Pendant son épiscopat d’environ 27 années, Saint Venance « s’appliqua de toutes ses forces à procurer le salut du peuple confié à ses soins, soit en chassant les ténèbres de l’erreur et surtout en affermissant la vérité catholique contre les derniers efforts de l’arianisme expirant qui désolait alors l’Eglise, soit en fortifiant la discipline ecclésiastique par la mise en exécution dans son diocèse des décrets des conciles, en particulier de celui d’Epaone (517) et de celui de Clermont (535), auxquels il assista et dont il souscrivit les actes » (abbé Mollier, in « Saints et pieux personnages du Vivarais », tome 1 pp. 55-56).
Il avait le souci du soulagement des misères et des besoins des plus pauvres, mais il est aussi célèbre pour avoir magnifiquement œuvré à la beauté du culte divin : agrandissement et embellissement de la cathédrale de Viviers, constructions d’églises dans sa ville épiscopale et dans plusieurs localités, qu’il dota de solides revenus, construction d’un baptistère qui frappa ses contemporains par sa magnificence (marbres et mosaïques) et par le fait qu’il avait fait canaliser un ruisseau pour y amener l’eau, qui était déversée dans la cuve baptismale par la gueule d’un cerf d’airain.
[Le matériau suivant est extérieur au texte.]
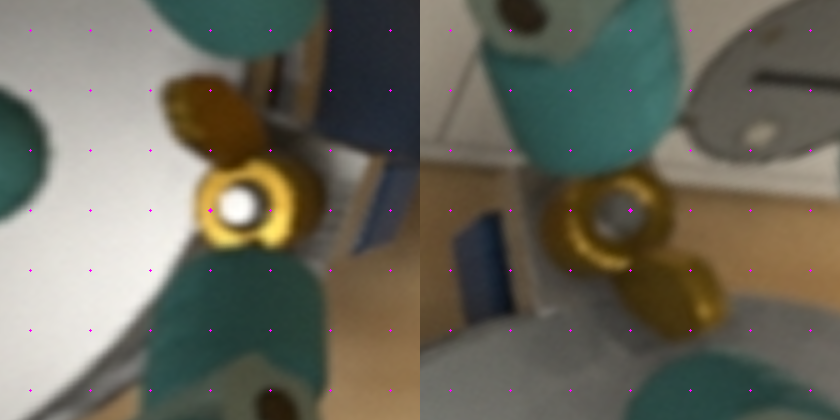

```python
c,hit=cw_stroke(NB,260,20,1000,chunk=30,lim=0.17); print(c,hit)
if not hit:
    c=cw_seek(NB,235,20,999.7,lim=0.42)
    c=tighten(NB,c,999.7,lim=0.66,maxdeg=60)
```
Les anciennes chroniques nous rapportent aussi qu’il fonda des « chœurs », non seulement pour sa cathédrale mais encore dans plusieurs églises, pour que la louange divine et le culte liturgique y soient célébrés avec le plus de solennité possible, de manière exemplaire : on peut voir là, selon l’impulsion donnée un siècle plus tôt par Saint Augustin, le début des chapitres cathédraux et collégiaux dans le diocèse de Viviers.
Pour ses constructions et leur embellissement, comme pour ses œuvres de miséricorde, le saint évêque de Viviers put compter sur les libéralités du saint roi son père tant que dura son règne.
Saint Venance rendit son âme à Dieu un 5 août, très certainement en l’an 544, âgé d’une cinquantaine d’années seulement.
Il fut enseveli dans un sarcophage de marbre, dans l’église Sainte-Marie, aujourd’hui Notre-Dame du Rhône, qu’il avait fait construire au pied de l’acropole de Viviers. Mais par la suite, son saint corps fut transporté chez les Bénédictines de Soyons et « cette translation fut accompagnée de plusieurs prodiges » (abbé Mollier), c’est ce qui permit à sa dépouille mortelle d’être préservée de la profanation lors du pillage de Notre-Dame du Rhône perpétré par une incursion sarrasine en 737.
Les précieuses reliques n’échappèrent malheureusement pas totalement à la fureur des prétendus réformés qui, en 1621, pillèrent et incendièrent le monastère de Soyons.
Les Bénédictines n’avaient pu sauver qu’une petite partie des restes sacrés de Saint Venance qu’elles honorèrent dans l’église qu’elles firent construire à Valence où elles s’étaient réfugiées.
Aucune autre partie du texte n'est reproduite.